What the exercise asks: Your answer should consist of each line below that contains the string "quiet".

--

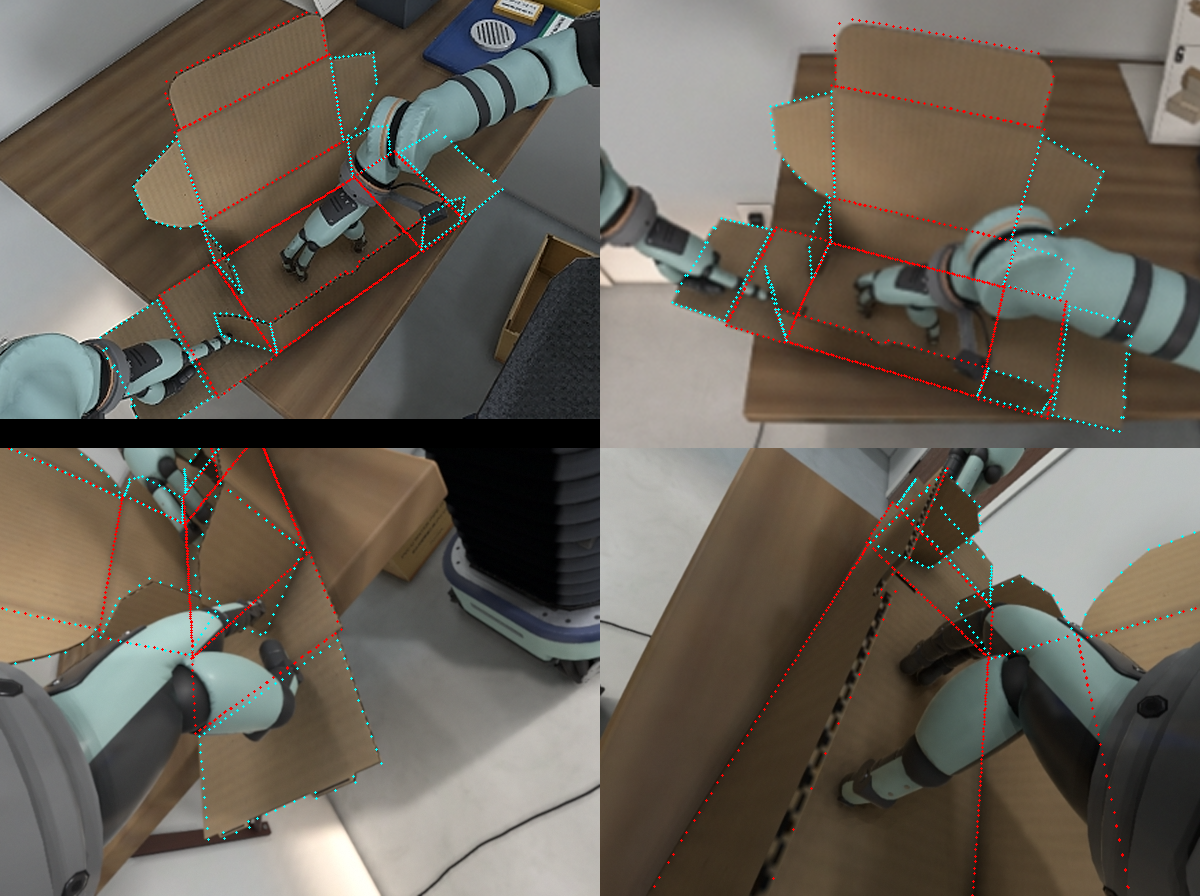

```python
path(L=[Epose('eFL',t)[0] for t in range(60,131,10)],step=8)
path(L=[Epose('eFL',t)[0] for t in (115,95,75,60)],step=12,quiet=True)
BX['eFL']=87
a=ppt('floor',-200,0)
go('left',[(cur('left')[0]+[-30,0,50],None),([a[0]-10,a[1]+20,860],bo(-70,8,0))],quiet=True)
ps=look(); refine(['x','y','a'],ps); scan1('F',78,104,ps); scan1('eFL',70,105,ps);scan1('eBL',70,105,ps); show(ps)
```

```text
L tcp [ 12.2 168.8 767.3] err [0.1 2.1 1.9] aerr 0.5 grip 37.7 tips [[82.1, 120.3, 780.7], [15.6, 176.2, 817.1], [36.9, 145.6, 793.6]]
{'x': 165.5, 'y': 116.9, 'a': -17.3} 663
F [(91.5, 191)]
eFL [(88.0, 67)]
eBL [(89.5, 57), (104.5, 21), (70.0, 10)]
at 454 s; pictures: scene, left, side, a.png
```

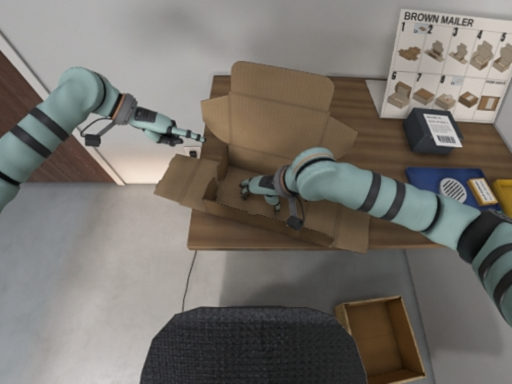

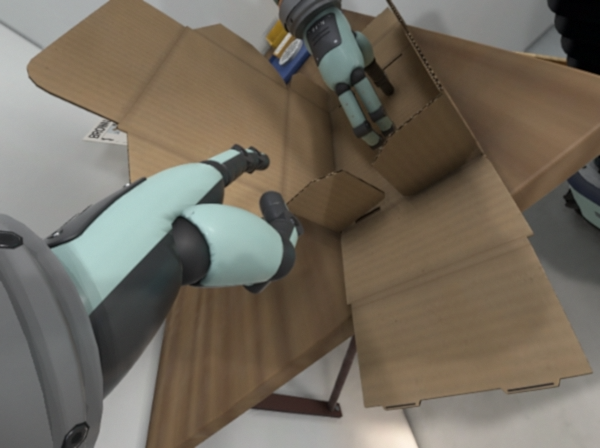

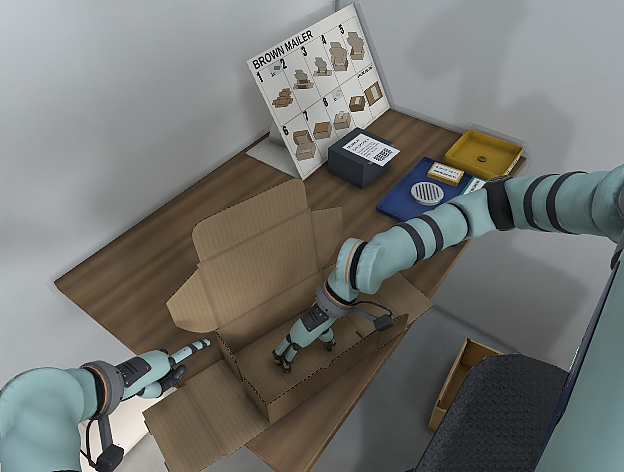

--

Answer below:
path(L=[Epose('eFL',t)[0] for t in (115,95,75,60)],step=12,quiet=True)
go('left',[(cur('left')[0]+[-30,0,50],None),([a[0]-10,a[1]+20,860],bo(-70,8,0))],quiet=True)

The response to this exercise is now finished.